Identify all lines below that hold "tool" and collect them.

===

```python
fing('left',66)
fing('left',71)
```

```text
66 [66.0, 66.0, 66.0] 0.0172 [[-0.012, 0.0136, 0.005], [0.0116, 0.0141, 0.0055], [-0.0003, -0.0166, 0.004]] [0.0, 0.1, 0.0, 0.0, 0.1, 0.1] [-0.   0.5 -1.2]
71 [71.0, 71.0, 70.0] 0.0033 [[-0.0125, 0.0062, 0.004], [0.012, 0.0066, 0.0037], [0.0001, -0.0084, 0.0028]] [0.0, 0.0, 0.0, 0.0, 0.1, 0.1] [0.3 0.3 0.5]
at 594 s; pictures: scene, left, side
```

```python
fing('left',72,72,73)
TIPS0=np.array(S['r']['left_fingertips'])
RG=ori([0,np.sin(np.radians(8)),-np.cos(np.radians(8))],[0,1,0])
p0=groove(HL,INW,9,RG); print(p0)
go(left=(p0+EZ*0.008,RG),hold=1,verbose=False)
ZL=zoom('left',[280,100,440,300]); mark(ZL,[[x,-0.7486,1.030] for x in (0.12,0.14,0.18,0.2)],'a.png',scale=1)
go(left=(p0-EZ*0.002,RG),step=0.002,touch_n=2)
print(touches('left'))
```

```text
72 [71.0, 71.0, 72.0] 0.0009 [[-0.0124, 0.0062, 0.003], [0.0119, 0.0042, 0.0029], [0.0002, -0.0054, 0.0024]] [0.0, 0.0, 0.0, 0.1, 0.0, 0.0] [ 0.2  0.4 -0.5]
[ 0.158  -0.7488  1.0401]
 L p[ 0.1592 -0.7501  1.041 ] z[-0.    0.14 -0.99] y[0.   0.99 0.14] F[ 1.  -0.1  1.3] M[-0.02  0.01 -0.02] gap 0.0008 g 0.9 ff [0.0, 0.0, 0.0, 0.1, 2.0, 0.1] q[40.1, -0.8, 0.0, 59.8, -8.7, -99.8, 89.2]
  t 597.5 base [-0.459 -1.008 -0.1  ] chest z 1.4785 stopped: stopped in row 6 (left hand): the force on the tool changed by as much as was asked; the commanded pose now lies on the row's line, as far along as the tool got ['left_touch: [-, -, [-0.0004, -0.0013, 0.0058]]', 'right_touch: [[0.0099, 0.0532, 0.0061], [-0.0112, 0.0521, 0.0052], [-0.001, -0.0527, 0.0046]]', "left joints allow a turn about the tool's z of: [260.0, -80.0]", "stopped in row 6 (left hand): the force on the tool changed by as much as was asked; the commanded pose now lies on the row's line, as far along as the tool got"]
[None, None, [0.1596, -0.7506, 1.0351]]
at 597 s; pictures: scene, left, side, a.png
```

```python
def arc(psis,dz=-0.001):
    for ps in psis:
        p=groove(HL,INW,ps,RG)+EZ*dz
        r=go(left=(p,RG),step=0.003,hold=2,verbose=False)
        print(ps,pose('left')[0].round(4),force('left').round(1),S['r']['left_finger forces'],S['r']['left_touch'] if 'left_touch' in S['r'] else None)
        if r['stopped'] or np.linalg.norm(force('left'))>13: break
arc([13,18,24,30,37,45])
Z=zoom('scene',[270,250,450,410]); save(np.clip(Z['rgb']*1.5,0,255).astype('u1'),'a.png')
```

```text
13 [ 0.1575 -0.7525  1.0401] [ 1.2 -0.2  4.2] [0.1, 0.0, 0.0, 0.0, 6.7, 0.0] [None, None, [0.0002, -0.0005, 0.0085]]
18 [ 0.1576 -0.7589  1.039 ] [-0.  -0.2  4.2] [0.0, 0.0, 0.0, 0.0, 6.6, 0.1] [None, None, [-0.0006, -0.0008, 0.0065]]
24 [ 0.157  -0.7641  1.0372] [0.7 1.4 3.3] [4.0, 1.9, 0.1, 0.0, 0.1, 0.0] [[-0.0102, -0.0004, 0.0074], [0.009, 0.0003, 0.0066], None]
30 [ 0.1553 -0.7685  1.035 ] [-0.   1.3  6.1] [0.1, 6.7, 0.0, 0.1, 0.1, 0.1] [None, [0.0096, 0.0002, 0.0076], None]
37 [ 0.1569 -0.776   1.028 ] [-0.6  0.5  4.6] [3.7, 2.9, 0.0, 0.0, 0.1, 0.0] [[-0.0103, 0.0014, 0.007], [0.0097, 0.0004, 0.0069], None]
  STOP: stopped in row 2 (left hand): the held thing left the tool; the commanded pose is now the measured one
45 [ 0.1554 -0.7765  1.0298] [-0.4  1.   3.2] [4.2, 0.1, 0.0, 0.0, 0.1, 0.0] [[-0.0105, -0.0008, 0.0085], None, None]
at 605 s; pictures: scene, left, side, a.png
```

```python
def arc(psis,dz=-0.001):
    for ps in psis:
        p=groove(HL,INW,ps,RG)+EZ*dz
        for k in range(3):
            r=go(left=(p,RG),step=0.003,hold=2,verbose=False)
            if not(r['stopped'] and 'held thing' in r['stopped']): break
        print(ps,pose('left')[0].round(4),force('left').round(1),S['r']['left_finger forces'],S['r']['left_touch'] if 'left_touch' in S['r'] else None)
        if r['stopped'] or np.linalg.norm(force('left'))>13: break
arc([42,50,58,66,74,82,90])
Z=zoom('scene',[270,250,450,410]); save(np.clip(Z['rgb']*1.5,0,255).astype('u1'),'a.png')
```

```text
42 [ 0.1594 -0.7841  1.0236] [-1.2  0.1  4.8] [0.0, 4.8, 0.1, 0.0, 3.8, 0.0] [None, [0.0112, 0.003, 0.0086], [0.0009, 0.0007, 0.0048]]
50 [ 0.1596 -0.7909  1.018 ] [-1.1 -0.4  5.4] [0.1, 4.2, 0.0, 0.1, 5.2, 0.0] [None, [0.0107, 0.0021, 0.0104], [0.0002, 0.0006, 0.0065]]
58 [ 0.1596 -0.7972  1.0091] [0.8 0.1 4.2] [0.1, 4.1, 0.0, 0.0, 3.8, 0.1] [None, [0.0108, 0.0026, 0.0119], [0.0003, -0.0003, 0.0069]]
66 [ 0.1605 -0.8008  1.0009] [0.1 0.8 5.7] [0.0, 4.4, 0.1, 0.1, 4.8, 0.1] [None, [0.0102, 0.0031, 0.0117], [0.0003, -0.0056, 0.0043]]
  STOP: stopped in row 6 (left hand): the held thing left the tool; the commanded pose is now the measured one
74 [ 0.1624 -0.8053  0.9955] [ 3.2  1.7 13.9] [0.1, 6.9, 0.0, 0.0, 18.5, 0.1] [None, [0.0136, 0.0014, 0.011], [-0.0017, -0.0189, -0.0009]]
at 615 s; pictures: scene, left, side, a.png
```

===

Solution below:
  t 597.5 base [-0.459 -1.008 -0.1  ] chest z 1.4785 stopped: stopped in row 6 (left hand): the force on the tool changed by as much as was asked; the commanded pose now lies on the row's line, as far along as the tool got ['left_touch: [-, -, [-0.0004, -0.0013, 0.0058]]', 'right_touch: [[0.0099, 0.0532, 0.0061], [-0.0112, 0.0521, 0.0052], [-0.001, -0.0527, 0.0046]]', "left joints allow a turn about the tool's z of: [260.0, -80.0]", "stopped in row 6 (left hand): the force on the tool changed by as much as was asked; the commanded pose now lies on the row's line, as far along as the tool got"]
  STOP: stopped in row 2 (left hand): the held thing left the tool; the commanded pose is now the measured one
  STOP: stopped in row 6 (left hand): the held thing left the tool; the commanded pose is now the measured one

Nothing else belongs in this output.